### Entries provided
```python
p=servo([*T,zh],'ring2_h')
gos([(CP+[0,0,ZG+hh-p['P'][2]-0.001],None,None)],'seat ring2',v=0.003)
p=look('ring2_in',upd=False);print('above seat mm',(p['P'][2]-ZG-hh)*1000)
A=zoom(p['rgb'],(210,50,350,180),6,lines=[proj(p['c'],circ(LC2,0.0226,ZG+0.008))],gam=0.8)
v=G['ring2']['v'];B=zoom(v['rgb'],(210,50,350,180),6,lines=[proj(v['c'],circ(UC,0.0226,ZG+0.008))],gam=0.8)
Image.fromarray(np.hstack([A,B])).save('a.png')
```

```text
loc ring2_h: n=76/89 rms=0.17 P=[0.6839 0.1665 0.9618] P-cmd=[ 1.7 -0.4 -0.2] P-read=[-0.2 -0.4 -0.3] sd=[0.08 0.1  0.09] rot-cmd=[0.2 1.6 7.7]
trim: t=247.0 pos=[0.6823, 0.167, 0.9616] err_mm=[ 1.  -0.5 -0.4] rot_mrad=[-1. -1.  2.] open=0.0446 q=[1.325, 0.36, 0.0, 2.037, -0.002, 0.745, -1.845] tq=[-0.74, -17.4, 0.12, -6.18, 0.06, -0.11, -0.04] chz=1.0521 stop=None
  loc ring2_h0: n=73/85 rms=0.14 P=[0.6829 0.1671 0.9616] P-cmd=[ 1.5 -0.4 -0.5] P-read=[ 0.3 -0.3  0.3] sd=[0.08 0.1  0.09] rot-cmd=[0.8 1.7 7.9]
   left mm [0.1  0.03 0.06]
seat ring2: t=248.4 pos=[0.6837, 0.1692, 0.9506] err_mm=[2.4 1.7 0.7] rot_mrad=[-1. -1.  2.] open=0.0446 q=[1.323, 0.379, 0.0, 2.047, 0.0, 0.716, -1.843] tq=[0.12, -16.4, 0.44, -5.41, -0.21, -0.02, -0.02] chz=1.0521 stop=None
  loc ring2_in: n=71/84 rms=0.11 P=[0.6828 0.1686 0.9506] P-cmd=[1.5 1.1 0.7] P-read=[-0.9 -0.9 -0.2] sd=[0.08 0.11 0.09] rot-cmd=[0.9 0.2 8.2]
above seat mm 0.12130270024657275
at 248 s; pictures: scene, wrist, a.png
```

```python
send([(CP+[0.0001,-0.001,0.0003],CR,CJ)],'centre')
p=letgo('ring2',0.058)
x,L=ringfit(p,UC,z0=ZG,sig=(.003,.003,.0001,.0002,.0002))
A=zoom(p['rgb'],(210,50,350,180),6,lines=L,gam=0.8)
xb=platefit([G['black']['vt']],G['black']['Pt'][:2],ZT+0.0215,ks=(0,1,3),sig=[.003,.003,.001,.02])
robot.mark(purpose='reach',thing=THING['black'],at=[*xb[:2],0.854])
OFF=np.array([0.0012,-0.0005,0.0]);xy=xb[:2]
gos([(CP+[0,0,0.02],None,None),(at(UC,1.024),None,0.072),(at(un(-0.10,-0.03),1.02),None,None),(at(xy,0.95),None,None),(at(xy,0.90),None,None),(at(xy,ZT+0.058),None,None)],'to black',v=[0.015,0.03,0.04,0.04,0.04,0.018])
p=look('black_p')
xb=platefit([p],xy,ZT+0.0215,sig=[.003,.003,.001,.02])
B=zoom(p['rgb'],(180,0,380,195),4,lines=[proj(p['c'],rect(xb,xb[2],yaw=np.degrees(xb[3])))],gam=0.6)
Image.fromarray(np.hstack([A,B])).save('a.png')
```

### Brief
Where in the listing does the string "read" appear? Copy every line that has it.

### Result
loc ring2_h: n=76/89 rms=0.17 P=[0.6839 0.1665 0.9618] P-cmd=[ 1.7 -0.4 -0.2] P-read=[-0.2 -0.4 -0.3] sd=[0.08 0.1  0.09] rot-cmd=[0.2 1.6 7.7]
  loc ring2_h0: n=73/85 rms=0.14 P=[0.6829 0.1671 0.9616] P-cmd=[ 1.5 -0.4 -0.5] P-read=[ 0.3 -0.3  0.3] sd=[0.08 0.1  0.09] rot-cmd=[0.8 1.7 7.9]
  loc ring2_in: n=71/84 rms=0.11 P=[0.6828 0.1686 0.9506] P-cmd=[1.5 1.1 0.7] P-read=[-0.9 -0.9 -0.2] sd=[0.08 0.11 0.09] rot-cmd=[0.9 0.2 8.2]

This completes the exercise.